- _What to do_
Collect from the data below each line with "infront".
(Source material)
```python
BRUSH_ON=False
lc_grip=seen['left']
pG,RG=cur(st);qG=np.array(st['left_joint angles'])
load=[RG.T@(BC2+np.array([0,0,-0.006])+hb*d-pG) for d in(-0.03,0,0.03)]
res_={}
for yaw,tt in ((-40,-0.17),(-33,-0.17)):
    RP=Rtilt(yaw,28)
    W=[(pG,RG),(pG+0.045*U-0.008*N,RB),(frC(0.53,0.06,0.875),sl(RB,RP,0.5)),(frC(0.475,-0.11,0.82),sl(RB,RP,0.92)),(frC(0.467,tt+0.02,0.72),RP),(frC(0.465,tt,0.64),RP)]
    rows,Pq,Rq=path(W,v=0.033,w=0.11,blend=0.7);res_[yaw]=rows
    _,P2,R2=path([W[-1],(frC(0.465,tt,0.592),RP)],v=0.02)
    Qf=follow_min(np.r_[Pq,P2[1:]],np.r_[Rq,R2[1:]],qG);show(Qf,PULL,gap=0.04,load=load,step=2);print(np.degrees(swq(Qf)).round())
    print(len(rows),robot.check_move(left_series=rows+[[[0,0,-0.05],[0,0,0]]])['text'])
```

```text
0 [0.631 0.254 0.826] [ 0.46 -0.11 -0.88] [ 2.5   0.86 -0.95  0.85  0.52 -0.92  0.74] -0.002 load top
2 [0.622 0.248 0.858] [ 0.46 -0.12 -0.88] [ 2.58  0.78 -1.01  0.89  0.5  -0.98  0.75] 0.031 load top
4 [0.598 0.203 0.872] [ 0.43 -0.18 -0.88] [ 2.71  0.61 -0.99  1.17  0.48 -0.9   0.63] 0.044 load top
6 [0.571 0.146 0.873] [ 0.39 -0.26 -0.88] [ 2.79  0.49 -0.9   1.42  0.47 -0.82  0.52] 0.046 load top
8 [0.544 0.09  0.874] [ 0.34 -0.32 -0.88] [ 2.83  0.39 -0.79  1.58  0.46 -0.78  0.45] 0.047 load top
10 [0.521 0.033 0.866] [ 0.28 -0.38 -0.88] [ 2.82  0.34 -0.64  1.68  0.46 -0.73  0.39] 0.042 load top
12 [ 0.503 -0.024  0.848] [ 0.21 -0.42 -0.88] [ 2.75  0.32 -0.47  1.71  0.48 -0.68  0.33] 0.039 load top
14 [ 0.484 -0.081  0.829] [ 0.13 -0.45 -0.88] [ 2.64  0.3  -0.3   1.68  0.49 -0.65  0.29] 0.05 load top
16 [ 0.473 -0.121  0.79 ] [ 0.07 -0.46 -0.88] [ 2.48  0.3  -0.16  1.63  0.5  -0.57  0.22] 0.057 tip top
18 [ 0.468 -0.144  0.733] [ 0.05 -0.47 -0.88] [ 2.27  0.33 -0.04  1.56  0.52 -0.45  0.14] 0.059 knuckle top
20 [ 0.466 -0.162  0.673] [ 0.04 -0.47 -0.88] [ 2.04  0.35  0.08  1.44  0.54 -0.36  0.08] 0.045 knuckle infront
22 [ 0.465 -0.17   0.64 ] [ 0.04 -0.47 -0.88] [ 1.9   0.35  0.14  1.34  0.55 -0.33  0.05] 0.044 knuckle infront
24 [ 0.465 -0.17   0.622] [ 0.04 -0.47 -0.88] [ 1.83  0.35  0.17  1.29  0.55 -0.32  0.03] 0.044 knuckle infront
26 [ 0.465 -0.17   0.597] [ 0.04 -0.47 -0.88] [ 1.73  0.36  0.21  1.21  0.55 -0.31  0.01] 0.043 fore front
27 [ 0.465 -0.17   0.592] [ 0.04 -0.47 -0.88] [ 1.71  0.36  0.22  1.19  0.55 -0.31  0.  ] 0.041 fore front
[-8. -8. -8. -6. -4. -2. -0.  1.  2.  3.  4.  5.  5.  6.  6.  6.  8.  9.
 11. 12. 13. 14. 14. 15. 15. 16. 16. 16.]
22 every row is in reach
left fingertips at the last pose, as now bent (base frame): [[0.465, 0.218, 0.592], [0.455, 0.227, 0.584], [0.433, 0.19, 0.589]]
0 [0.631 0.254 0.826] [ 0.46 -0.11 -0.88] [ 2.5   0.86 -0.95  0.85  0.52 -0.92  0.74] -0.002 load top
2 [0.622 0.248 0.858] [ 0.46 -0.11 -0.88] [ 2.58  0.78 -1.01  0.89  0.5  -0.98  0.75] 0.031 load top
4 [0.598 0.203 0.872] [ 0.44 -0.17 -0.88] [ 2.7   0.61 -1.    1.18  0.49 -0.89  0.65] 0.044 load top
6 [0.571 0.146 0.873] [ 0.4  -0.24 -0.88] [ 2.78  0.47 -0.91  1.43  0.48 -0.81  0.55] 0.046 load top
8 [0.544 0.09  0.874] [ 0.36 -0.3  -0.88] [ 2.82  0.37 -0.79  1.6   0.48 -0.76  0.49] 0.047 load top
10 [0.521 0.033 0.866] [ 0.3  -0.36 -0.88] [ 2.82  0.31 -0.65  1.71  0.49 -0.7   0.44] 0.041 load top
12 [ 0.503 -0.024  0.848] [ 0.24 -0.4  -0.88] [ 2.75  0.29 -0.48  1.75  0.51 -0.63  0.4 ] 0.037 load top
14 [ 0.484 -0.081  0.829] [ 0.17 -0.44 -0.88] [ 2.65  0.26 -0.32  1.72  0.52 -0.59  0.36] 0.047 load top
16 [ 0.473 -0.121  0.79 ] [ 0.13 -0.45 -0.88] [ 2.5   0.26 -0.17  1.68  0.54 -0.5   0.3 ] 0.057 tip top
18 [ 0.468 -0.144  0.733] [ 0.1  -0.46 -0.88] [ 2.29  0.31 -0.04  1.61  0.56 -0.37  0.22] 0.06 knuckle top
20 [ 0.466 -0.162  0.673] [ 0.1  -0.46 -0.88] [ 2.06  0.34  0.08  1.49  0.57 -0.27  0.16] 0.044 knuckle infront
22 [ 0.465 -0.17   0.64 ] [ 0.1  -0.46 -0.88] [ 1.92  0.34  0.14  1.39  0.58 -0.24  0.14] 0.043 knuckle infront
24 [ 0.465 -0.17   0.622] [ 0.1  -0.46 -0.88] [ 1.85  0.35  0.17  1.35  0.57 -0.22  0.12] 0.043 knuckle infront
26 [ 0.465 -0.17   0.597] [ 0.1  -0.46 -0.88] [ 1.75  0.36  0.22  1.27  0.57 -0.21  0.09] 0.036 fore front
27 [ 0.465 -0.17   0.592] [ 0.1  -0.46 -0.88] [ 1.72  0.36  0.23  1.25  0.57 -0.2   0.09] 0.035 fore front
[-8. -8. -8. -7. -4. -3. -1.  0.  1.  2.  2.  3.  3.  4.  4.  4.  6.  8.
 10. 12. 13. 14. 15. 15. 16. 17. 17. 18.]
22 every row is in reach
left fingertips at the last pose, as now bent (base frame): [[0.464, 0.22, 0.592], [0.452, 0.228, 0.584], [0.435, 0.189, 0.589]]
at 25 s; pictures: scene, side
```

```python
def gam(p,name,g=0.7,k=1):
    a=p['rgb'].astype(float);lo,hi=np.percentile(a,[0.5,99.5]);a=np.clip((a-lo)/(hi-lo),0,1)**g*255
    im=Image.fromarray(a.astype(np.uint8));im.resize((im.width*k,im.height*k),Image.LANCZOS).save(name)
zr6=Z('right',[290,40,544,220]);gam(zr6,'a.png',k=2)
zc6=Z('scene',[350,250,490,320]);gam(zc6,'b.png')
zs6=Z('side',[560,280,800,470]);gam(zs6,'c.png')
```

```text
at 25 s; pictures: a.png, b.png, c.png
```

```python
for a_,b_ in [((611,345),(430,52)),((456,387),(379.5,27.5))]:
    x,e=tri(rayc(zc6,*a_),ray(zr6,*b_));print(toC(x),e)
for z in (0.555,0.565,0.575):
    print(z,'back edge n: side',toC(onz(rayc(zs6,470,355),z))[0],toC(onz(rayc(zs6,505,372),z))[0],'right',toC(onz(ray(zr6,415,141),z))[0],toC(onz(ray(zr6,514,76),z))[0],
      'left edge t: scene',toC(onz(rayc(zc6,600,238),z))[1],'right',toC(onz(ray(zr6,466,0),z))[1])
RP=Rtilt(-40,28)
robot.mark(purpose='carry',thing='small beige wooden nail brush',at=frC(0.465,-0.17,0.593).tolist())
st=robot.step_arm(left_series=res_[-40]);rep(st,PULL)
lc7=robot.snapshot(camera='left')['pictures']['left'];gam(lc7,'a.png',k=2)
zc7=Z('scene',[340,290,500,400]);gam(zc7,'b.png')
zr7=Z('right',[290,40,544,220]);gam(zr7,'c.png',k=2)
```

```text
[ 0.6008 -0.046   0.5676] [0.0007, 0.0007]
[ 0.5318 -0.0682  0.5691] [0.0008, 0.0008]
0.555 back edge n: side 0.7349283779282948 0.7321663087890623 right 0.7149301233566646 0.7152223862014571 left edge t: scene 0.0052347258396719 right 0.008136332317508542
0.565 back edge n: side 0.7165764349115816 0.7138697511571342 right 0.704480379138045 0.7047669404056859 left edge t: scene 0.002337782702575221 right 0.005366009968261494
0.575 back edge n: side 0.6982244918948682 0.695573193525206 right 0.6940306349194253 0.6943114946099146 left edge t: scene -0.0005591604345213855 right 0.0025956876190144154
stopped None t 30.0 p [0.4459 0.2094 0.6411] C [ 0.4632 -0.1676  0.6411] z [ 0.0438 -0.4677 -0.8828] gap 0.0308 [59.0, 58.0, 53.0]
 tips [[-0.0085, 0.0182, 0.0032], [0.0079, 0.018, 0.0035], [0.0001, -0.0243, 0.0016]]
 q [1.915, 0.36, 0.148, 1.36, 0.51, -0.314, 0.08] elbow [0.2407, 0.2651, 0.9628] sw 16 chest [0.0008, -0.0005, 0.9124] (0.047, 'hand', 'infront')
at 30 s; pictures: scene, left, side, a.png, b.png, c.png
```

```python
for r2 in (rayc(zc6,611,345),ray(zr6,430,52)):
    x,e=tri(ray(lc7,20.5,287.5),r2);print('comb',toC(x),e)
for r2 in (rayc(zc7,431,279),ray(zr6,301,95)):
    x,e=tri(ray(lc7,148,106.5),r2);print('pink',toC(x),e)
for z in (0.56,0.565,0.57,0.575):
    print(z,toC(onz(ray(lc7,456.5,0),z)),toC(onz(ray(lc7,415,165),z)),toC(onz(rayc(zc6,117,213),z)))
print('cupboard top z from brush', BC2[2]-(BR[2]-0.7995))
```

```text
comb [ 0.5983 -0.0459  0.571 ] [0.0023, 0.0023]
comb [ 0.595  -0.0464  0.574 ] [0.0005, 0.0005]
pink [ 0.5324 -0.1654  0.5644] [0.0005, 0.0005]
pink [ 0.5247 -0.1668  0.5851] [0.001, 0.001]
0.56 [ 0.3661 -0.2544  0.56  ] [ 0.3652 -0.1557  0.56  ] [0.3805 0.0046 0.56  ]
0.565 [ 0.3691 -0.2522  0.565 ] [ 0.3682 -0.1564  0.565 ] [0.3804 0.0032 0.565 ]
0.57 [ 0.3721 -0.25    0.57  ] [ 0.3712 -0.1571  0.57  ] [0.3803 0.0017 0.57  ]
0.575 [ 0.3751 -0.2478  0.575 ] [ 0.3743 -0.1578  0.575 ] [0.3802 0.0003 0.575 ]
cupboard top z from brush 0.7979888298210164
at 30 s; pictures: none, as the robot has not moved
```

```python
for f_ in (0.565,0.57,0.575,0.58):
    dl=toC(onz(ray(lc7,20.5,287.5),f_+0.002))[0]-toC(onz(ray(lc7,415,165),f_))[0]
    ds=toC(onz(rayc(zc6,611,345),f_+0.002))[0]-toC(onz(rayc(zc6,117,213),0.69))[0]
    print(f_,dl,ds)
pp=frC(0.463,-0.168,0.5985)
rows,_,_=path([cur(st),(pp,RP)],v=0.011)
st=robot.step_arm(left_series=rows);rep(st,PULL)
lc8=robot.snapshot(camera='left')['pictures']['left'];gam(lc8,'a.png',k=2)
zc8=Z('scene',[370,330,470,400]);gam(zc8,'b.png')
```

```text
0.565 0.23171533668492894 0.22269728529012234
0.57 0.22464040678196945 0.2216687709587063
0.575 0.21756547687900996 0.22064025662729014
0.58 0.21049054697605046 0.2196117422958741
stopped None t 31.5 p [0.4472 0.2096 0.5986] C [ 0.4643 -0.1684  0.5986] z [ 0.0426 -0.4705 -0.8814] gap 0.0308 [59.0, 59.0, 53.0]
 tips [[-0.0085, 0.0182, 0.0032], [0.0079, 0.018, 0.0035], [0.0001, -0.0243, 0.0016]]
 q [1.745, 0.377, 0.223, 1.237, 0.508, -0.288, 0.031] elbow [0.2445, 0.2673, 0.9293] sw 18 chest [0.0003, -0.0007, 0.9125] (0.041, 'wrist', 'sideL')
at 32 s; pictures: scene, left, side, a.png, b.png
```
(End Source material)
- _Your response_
20 [ 0.466 -0.162  0.673] [ 0.04 -0.47 -0.88] [ 2.04  0.35  0.08  1.44  0.54 -0.36  0.08] 0.045 knuckle infront
22 [ 0.465 -0.17   0.64 ] [ 0.04 -0.47 -0.88] [ 1.9   0.35  0.14  1.34  0.55 -0.33  0.05] 0.044 knuckle infront
24 [ 0.465 -0.17   0.622] [ 0.04 -0.47 -0.88] [ 1.83  0.35  0.17  1.29  0.55 -0.32  0.03] 0.044 knuckle infront
20 [ 0.466 -0.162  0.673] [ 0.1  -0.46 -0.88] [ 2.06  0.34  0.08  1.49  0.57 -0.27  0.16] 0.044 knuckle infront
22 [ 0.465 -0.17   0.64 ] [ 0.1  -0.46 -0.88] [ 1.92  0.34  0.14  1.39  0.58 -0.24  0.14] 0.043 knuckle infront
24 [ 0.465 -0.17   0.622] [ 0.1  -0.46 -0.88] [ 1.85  0.35  0.17  1.35  0.57 -0.22  0.12] 0.043 knuckle infront
 q [1.915, 0.36, 0.148, 1.36, 0.51, -0.314, 0.08] elbow [0.2407, 0.2651, 0.9628] sw 16 chest [0.0008, -0.0005, 0.9124] (0.047, 'hand', 'infront')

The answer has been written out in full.